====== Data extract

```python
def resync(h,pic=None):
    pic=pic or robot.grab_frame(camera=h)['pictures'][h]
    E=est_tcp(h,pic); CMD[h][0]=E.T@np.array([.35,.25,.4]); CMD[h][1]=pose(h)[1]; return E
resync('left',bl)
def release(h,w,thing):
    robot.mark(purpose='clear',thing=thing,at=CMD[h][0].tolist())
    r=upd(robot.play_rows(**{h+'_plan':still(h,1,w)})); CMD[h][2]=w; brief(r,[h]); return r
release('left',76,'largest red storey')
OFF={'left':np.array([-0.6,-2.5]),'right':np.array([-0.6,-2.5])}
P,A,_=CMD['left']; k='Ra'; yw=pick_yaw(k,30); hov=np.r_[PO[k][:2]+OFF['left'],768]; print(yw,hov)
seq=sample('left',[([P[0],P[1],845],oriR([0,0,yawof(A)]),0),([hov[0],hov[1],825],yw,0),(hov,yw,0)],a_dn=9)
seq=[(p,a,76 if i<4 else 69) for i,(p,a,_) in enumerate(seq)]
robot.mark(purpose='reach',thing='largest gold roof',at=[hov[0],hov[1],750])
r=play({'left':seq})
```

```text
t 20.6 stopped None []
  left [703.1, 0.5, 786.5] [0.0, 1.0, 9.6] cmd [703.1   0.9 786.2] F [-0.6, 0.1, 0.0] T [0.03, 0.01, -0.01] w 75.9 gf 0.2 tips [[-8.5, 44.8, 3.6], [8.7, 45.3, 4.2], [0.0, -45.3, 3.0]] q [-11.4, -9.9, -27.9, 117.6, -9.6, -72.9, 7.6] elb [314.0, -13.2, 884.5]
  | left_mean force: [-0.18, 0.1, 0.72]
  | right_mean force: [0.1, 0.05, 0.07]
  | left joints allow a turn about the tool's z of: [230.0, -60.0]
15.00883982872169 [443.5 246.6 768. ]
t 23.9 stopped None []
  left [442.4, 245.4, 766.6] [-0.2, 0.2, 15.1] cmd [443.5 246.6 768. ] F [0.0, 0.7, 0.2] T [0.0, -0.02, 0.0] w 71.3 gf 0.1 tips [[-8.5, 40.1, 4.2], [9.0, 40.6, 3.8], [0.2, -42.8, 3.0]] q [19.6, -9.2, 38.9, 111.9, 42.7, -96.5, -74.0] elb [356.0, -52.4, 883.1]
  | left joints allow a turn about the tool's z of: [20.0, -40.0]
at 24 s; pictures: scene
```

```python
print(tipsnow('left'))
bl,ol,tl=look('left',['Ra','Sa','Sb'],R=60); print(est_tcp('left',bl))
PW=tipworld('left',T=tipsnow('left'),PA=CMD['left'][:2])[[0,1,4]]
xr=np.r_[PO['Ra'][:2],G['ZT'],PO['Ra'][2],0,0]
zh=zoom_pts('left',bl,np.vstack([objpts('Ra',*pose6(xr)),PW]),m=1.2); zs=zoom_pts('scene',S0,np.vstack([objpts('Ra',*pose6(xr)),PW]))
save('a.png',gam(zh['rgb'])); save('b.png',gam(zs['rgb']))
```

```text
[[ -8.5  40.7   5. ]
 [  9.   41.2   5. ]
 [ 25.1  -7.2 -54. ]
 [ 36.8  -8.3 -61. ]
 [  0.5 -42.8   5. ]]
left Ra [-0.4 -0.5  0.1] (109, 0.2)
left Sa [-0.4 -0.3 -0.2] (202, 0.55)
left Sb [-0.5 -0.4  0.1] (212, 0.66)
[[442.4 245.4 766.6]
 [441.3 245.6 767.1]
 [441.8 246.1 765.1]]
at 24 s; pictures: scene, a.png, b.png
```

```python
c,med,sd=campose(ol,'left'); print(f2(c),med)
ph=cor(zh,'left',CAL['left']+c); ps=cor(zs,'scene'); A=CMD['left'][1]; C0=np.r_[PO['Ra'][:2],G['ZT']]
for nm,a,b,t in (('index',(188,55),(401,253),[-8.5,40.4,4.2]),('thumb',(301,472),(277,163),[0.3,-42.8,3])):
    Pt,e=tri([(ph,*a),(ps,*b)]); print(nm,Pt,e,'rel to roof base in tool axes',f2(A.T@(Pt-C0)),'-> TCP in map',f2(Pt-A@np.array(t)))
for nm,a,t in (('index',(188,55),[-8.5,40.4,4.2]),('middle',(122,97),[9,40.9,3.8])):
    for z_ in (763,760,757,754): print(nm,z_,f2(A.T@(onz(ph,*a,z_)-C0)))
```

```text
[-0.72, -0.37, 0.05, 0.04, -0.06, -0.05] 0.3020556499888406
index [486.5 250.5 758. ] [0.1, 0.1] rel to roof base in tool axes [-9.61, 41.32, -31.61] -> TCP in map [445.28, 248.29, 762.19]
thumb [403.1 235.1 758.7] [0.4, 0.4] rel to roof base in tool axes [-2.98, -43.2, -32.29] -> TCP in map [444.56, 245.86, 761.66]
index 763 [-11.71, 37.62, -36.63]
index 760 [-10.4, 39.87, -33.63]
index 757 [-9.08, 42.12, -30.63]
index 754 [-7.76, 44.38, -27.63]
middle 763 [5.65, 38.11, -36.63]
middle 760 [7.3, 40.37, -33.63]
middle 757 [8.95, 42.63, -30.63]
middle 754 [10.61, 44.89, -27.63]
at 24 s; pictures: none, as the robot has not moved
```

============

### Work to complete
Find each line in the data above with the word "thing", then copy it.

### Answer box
def release(h,w,thing):
    robot.mark(purpose='clear',thing=thing,at=CMD[h][0].tolist())
robot.mark(purpose='reach',thing='largest gold roof',at=[hov[0],hov[1],750])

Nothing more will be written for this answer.